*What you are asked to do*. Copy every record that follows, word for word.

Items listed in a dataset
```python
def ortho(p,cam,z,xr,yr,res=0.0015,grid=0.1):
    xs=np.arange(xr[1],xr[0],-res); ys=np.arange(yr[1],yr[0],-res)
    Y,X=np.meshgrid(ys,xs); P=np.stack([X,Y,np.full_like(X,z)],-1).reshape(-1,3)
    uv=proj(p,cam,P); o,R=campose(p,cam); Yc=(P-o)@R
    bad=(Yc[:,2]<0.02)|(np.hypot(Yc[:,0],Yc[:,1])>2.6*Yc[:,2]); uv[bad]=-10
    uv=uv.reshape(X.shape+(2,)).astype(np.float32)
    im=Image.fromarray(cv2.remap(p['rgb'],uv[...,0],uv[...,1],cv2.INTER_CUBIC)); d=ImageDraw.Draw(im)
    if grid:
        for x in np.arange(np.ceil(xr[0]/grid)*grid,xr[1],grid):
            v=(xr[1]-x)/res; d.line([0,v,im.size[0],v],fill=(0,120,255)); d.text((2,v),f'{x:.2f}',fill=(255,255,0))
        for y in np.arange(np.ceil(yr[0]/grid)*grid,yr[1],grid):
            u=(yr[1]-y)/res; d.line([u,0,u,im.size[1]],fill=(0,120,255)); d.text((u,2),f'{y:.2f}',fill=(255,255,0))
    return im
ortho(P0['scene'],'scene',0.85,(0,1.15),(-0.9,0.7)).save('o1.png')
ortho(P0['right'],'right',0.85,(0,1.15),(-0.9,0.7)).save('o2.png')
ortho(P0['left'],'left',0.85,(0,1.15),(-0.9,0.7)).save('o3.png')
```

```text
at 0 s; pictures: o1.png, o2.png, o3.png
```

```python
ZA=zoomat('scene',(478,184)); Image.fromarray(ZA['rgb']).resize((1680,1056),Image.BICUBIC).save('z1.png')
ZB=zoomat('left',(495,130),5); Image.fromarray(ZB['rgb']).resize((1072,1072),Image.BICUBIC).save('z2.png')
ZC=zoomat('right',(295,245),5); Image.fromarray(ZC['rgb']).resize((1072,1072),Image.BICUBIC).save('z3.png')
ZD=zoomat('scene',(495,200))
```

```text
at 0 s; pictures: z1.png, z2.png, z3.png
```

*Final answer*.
```python
def ortho(p,cam,z,xr,yr,res=0.0015,grid=0.1):
    xs=np.arange(xr[1],xr[0],-res); ys=np.arange(yr[1],yr[0],-res)
    Y,X=np.meshgrid(ys,xs); P=np.stack([X,Y,np.full_like(X,z)],-1).reshape(-1,3)
    uv=proj(p,cam,P); o,R=campose(p,cam); Yc=(P-o)@R
    bad=(Yc[:,2]<0.02)|(np.hypot(Yc[:,0],Yc[:,1])>2.6*Yc[:,2]); uv[bad]=-10
    uv=uv.reshape(X.shape+(2,)).astype(np.float32)
    im=Image.fromarray(cv2.remap(p['rgb'],uv[...,0],uv[...,1],cv2.INTER_CUBIC)); d=ImageDraw.Draw(im)
    if grid:
        for x in np.arange(np.ceil(xr[0]/grid)*grid,xr[1],grid):
            v=(xr[1]-x)/res; d.line([0,v,im.size[0],v],fill=(0,120,255)); d.text((2,v),f'{x:.2f}',fill=(255,255,0))
        for y in np.arange(np.ceil(yr[0]/grid)*grid,yr[1],grid):
            u=(yr[1]-y)/res; d.line([u,0,u,im.size[1]],fill=(0,120,255)); d.text((u,2),f'{y:.2f}',fill=(255,255,0))
    return im
ortho(P0['scene'],'scene',0.85,(0,1.15),(-0.9,0.7)).save('o1.png')
ortho(P0['right'],'right',0.85,(0,1.15),(-0.9,0.7)).save('o2.png')
ortho(P0['left'],'left',0.85,(0,1.15),(-0.9,0.7)).save('o3.png')
```

```text
at 0 s; pictures: o1.png, o2.png, o3.png
```

```python
ZA=zoomat('scene',(478,184)); Image.fromarray(ZA['rgb']).resize((1680,1056),Image.BICUBIC).save('z1.png')
ZB=zoomat('left',(495,130),5); Image.fromarray(ZB['rgb']).resize((1072,1072),Image.BICUBIC).save('z2.png')
ZC=zoomat('right',(295,245),5); Image.fromarray(ZC['rgb']).resize((1072,1072),Image.BICUBIC).save('z3.png')
ZD=zoomat('scene',(495,200))
```

```text
at 0 s; pictures: z1.png, z2.png, z3.png
```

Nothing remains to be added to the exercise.